Il est rare de rencontrer un film, a fortiori un film français, en n’ayant pas la moindre idée de ce qu’on va voir. Il est beaucoup plus rare encore, et en l’occurrence tout à fait réjouissant, de découvrir ensuite ce film, séquence après séquence, en gardant le même sentiment d’imprévisible et de singularité.


Lac noir est le premier long métrage d’un réalisateur, Jean-Baptiste Germain, dont on confesse n’avoir jamais entendu parler avant, bien qu’il ait signé des courts et des documentaires. Les autres noms à l’affiche n’en disent pas davantage. Mais surtout…

Surtout il y a la séquence d’ouverture, avec cet homme parlant, face caméra. L’image est en noir et blanc, le format est celui, ancien, du 1,33.

Promenade amoureuse

Cet homme est prêtre, il parle de son frère malade, mourant. Il parle de miracle et de prière. Ce pourrait être ridicule, ou indifférent, c’est bouleversant de justesse, de présence humaine. Présence humaine: le visage, la parole. C’est tout, ça suffit.

Cet homme dont on ne sait rien disparaît, il reviendra bien plus tard. Nous voici ailleurs, dans la campagne, le long d’une rivière. Un garçon et une fille, ils marchent, c'est une promenade amoureuse, mais pas seulement.

À nouveau ailleurs, à nouveau plein cadre, elle raconte sa rencontre avec lui.

Lui, Bruno, est impressionnant, inquiétant, émouvant. Une force physique, une fragilité, un côté très sombre. Elle, elle l’aime, voilà. Le film suivra leur chemin, vers une destination, peut-être imaginaire, qu’il s’est assigné: le lac noir de son enfance.

Du côté des mythes

Par facilité peut-être, on songe à Robert Bresson, à Au hasard Balthazar surtout. Il y a cette urgence de chaque plan, ce côté intraitable et inquiet, à la fois très physique et très spirituel.

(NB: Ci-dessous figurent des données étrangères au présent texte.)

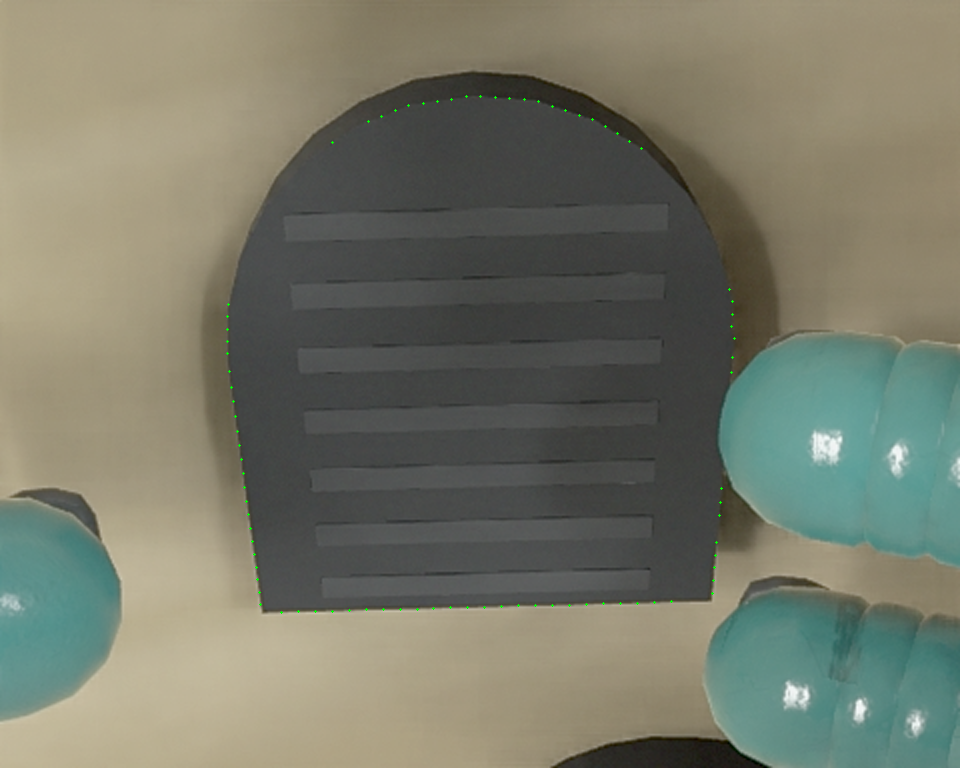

Spirituel? Chrétien, oui, baptême, confession, charité, et même la fraicheur et la pénombre d'une église de village. Mais chrétien du côté des mythes et des mystiques, sûrement pas des appareils de pouvoir.

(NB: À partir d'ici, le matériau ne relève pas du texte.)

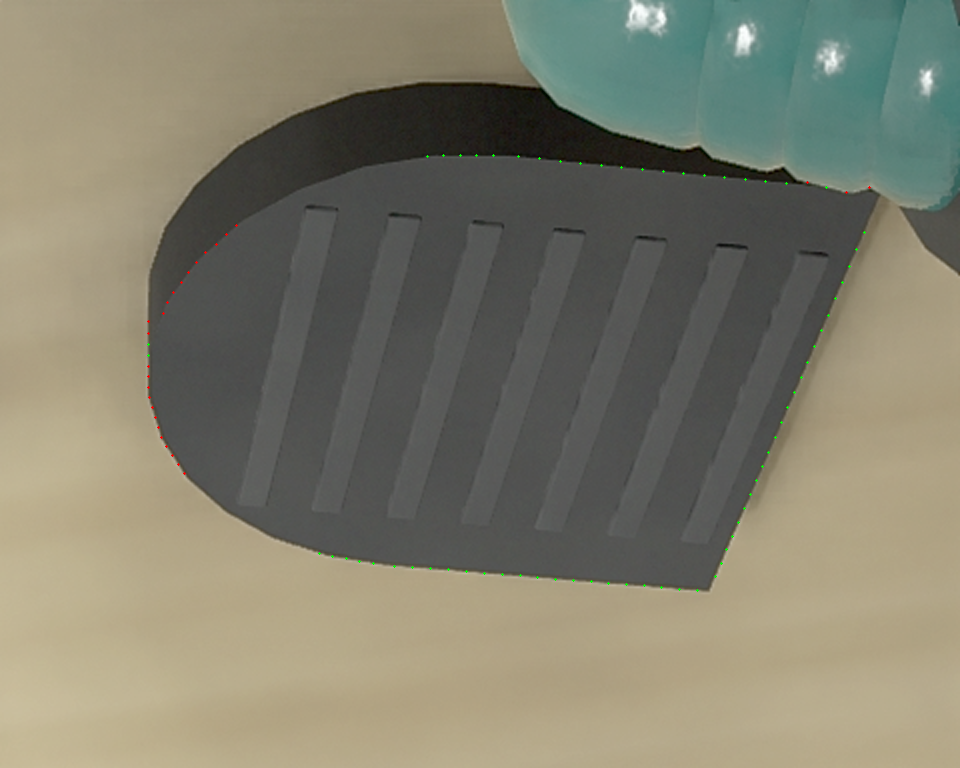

Lac noir est un road-movie émaillé de stations, un chemin de croix dans la campagne méridionale, l’errance d’un chevalier condamné, une marche implacable vers un sommet où se trouve un gouffre. On croise une mémoire d’utopie activiste, l’ombre de nazillons, un ange mutique, un péché inavouable. On avance.

La beauté et la souffrance

Raconter les péripéties ne dirait pratiquement rien. L’important, qui entraîne dans le sillage de Bruno, dépend de cette tension permanente entre la beauté et la souffrance, tension qui irrigue le film.

Lac noir est un film violent, bien qu’on n’assiste à aucune scène de brutalité. La violence est en lui, Bruno, elle est dans son passé auquel il ne peut échapper, elle est dans le destin mortel des vivants.

Qu’on le sache très bien n’y change rien, dès lors que la caméra sait redonner tout son poids, silencieux et omniprésent, à cette évidence.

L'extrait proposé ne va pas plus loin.